Which might raise the strange idea that ME is a problem with B cells that are the opposite of autoimmune. That might not seem to make any sense but without saying anything too much there is just a whiff of a suggestion in the lab that ME B cells might be strange in the opposite way to the autoimmune situation.

http://forums.phoenixrising.me/index.php?threads/me-cfs-and-tregs-confused.36116/#post-570509
 

Jo Best

Senior Member
Messages
1,032
Good to see research like this, it's what we need. There are some very good names involved now and I'm delighted to hear they are all talking. The question I have is what can we do to help them get funding for more studies? It should be easy but it's not because of the nonsense of UK funding into ME/CFS.

The research is currently being crowdfunded by Invest in ME Research to enable it to proceed without doubt or delay over grant applications. Two opportunities to help this weekend are:

1. anyone willing and able can have their donation of £5 or more matched by the Big Give Christmas Challenge Project for two more 4th year medical students to be directly involved in the Invest in ME Research Projects. The donation link is here - https://secure.thebiggive.org.uk/donation/to/6239/24084 & info here - https://secure.thebiggive.org.uk/projects/view/24084

2. and / or vote for the charity to win £300 in this week's People's Choice Award in the Galaxy Hot Chocolate Fund - an email address is required and you're sent an email to confirm your vote - https://www.galaxyhotchocolate.com/fund/profiles/invest-in-me

This paper is the initial study in the B-cell research prerequisite to a UK trial of rituximab, and meanwhile adding value to the Phase III Norwegian trial. Ways to donate to this research are listed here - http://www.ukrituximabtrial.org/IIMEUKRT Donate.htm

Crowfunding for the Invest in ME Research Strategy was started by people with severe ME (in 2011 for foundation study on leaky gut) launching the Let's Do It for ME campaign.

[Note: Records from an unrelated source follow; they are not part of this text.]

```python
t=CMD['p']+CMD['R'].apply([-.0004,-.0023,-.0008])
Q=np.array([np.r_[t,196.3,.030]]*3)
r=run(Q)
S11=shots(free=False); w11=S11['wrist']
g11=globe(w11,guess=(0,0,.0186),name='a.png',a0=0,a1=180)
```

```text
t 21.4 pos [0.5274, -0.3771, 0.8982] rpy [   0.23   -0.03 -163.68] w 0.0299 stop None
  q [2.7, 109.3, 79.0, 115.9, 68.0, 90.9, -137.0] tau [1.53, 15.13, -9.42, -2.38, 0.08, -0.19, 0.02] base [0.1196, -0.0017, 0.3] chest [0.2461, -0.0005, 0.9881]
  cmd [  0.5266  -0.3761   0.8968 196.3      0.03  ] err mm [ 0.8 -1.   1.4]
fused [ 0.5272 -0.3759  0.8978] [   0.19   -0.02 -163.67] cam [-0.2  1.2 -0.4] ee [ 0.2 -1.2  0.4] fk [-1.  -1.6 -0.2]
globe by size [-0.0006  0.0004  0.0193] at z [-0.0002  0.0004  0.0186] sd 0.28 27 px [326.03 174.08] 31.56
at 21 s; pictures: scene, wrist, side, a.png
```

We have also lobbied for more public-funded biomedical research, but got on with raising the funds ourselves for specific research, as the need is urgent and given that careful science takes long enough as it is. Various ways to join in are at http://ldifme.org/
 

Gemini

Senior Member
Messages
1,176
Location
East Coast USA
One thing not mentioned in the abstract (maybe because it's not as interesting?)

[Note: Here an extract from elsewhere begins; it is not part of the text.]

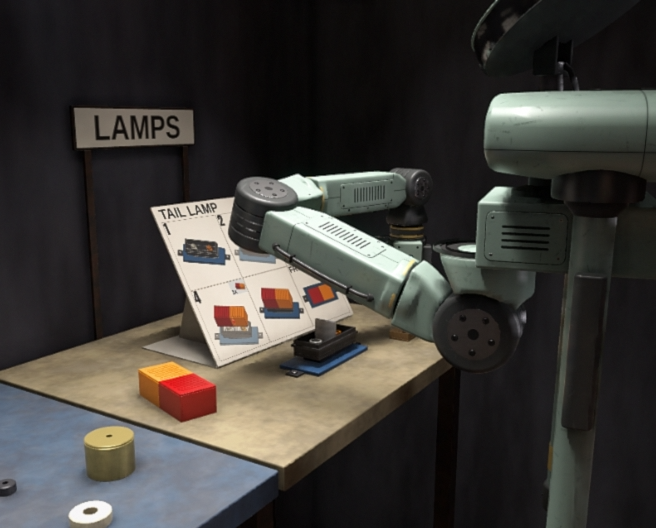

@A.B. thanks for posting this interesting quote from the paper:

"In this study we did find that serum total IgG levels were elevated in some patients, as is often associated with autoimmunity (53,55) but this has not been reported in other cohorts."

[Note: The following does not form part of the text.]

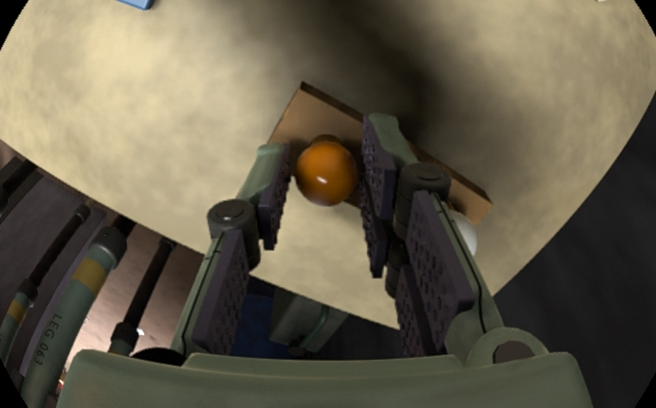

Dr. Lipkin remarked a while ago the one consistent finding in his ME/CFS studies was polyclonal hypergammaglobulemia which involves elevated IgG levels. I don't have access to this paper, is it referring to the same thing do you know by any chance?

Polyclonal hypergammaglobulemia has been associated with infectious disease and known to resolve after successful antiviral treatment for example in HIV/AIDS.